Дверь с грохотом вылетела из петель и плашмя ударила начавшего подниматься с пола лайма, а следом за дверью в комнату вбежал плечом вперед кто-то огромный, чубатый, бородатый и затянутый в совершенно неуместный имперский хаки! Потом вдруг в комнате стало тесно от этого самого хаки и от запаха табака, и чеснока, и, кажется, квашеной капусты.
— Старшина Дыбенко! — рявкнул я как можно более грозно, — Что за вид? Ну-ка приведите себя в порядок и доложитесь как полагается!
— Аха-ха-ха! — раскатисто и белозубо засмеялся он, — Да я вижу, ты, братишка, тут неплохо справляешься! А Феликс волновался — мол, попортят нашего молодого-талантливого литератора, восходящую звезду отечественной прессы... А я говорю — хрен им, а не наш литератор, не такой он человек, чтобы дать себя попортить! А ты вон, освободился — морду виконту Бледислоу набил, всё как полагается... И Кузьма этот твой всё про благомордие твое беспокоился. А неча беспокоиться, вон стоит дубьем машет, что с ним сделается? Слышь, Кузьма?
Кузьма сунулся в окно с револьвером. На нем тоже был хаки, никаких тебе несерьезных обносков. Хаки было, погонов — нет. Как и на целой толпе имперцев, присутствующих в помещении. Шевроны я разглядеть не сумел, но надпись там была явно на наречии гемайнов... Это что еще за штучки?
— Пойдем, пойдем, у тебя еще дел полно! Там куча людей тебя ждет— дожидается, понимаешь, а ты тут дубьем размахиваешь...
Вопросов у меня было столько, что они просто кипели под крышкой черепа и мешали друг другу выбраться наружу.
— А мы где? — выдавил из себя я наконец.
— Коломаха вроде... Я черт знает, пока с этими названиями не разобрался, хотя всё время по пути очи слепил в карту глядючи. И байки твои читал, ни одной не пропуская...

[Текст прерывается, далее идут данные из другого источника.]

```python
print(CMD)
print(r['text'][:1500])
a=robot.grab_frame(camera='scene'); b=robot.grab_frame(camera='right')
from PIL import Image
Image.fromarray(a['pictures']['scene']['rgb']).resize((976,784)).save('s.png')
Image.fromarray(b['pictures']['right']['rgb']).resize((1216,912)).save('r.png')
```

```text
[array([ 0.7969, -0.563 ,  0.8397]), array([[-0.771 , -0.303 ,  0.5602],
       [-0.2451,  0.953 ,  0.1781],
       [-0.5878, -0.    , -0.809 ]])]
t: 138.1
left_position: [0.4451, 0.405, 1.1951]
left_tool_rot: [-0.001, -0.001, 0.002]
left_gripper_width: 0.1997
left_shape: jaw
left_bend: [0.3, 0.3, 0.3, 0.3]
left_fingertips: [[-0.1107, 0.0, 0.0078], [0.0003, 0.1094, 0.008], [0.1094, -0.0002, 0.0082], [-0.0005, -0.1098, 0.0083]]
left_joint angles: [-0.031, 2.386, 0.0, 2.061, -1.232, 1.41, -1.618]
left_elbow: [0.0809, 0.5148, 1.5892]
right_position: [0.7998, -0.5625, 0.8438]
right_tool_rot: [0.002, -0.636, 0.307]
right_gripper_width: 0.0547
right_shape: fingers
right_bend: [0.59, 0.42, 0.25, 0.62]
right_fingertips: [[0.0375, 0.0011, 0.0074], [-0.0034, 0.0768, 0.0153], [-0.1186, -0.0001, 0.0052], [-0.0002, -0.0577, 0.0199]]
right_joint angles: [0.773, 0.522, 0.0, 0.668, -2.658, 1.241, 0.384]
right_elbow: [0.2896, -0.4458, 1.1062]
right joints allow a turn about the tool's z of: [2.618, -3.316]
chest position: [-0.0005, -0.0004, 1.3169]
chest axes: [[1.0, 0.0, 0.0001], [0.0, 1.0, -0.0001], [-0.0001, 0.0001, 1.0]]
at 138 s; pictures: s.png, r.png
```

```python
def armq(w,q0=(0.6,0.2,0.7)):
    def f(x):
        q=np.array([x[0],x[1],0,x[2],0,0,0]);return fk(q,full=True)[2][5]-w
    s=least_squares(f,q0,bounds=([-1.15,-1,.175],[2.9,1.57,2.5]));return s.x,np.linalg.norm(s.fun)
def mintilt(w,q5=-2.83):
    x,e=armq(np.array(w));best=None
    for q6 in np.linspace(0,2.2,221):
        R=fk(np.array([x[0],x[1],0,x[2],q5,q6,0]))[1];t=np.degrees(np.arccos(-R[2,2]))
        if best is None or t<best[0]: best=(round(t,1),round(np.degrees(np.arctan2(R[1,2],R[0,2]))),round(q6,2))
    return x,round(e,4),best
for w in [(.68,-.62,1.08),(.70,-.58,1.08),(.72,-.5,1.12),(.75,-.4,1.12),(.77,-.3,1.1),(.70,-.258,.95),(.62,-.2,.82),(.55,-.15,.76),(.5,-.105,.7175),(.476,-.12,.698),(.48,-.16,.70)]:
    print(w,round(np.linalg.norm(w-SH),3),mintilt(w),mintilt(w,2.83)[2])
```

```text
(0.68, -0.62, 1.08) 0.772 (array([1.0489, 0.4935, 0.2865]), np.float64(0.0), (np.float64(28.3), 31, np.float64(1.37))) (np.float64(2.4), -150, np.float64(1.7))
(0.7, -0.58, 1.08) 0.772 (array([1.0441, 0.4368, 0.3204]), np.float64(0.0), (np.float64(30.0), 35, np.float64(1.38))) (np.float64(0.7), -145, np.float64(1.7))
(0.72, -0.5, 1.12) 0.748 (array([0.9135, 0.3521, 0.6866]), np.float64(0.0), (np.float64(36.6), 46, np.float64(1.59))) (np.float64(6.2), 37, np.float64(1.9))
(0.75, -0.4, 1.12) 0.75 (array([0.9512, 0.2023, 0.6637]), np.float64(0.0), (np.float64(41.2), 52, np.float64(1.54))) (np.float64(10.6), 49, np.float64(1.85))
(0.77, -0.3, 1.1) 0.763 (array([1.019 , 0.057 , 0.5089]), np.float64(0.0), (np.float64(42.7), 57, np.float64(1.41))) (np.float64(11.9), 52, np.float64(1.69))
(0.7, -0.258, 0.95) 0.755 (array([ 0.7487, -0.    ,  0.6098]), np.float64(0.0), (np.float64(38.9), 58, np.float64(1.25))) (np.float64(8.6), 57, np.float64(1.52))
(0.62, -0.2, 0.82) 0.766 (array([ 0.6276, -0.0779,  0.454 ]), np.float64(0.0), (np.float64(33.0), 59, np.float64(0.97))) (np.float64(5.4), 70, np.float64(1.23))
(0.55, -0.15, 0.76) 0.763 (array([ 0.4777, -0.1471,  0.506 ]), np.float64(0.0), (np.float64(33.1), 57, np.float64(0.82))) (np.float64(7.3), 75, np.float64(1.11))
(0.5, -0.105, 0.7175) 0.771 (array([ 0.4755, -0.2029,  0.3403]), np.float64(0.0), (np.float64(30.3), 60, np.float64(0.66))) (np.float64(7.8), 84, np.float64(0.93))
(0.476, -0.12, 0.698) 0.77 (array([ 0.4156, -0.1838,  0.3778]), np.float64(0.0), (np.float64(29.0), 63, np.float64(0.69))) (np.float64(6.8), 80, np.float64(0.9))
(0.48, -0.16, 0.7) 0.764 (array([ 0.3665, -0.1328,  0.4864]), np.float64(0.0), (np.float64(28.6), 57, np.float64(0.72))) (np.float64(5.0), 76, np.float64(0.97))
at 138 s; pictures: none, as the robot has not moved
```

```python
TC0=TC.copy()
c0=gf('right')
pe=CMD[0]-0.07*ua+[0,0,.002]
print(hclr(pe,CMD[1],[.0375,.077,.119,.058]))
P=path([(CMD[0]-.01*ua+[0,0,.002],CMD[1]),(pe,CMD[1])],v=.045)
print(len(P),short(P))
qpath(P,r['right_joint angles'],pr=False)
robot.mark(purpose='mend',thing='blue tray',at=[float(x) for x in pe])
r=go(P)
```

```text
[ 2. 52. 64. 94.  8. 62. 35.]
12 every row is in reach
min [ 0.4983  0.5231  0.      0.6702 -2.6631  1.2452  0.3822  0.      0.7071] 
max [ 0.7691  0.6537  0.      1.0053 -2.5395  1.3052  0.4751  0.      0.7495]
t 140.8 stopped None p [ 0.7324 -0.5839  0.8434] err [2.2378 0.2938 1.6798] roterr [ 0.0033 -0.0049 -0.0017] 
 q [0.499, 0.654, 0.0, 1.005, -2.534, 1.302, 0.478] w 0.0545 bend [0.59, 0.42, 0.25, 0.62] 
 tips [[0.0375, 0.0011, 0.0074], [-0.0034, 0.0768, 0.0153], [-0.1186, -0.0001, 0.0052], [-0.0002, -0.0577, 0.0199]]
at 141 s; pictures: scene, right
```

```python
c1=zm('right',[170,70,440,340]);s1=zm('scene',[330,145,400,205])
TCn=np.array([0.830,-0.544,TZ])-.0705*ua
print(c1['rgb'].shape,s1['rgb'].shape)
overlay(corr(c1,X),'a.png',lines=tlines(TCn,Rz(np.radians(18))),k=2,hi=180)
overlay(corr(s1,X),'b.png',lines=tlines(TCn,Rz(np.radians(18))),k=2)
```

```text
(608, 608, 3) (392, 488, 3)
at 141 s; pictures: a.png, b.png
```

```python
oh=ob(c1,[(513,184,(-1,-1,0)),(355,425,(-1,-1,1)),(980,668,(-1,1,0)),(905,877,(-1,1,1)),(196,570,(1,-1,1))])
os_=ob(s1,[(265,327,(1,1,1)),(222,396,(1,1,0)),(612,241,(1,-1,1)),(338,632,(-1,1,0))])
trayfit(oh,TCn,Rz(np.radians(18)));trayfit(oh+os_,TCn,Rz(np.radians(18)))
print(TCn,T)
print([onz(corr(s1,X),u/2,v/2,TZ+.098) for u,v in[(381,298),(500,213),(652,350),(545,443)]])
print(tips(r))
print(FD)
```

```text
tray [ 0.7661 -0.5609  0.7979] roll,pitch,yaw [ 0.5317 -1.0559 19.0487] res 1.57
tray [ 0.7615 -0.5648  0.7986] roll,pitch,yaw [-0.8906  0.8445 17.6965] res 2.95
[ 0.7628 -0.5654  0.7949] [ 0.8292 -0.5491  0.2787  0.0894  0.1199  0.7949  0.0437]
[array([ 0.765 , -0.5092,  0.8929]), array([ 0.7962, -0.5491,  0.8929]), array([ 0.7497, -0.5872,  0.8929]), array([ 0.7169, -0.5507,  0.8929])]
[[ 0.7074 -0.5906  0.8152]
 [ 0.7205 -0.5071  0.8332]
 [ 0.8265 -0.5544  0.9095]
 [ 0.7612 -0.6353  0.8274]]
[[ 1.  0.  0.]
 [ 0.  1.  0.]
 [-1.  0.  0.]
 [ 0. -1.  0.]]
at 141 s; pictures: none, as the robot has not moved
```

— И какая-такая волшебная магическая сила старшину Дыбенко занесла из златокипучего Свальбарда на Богом забытую Коломаху?
— Личный Его Императорского Величества орденоносный гвардейский именной бомбовоз "Гекатонхейр"!
Что ж, это многое проясняло.
Бомбовоза во дворе не было. Он бы туда и не поместился, я как-то наблюдал его в воздухе: огромный трехсотметровый цеппелин, наполненный гелием, с гондолой, способной нести более ста пятидесяти тонн груза и двести человек пассажиров или десанта — он, пожалуй, мог бы послужить Коломахе вместо крыши, закрывая поселок от палящих солнечных лучей или нежелательных осадков.
Вместо бомбовоза тут был, конечно, Феликс, и рядом с ним — потупившая взгляд Джози. Рафаэль Мастабай сидел на завалинке и курил сигару. Его костюм был испачкан, на лице расплывалась пара свежих гематом.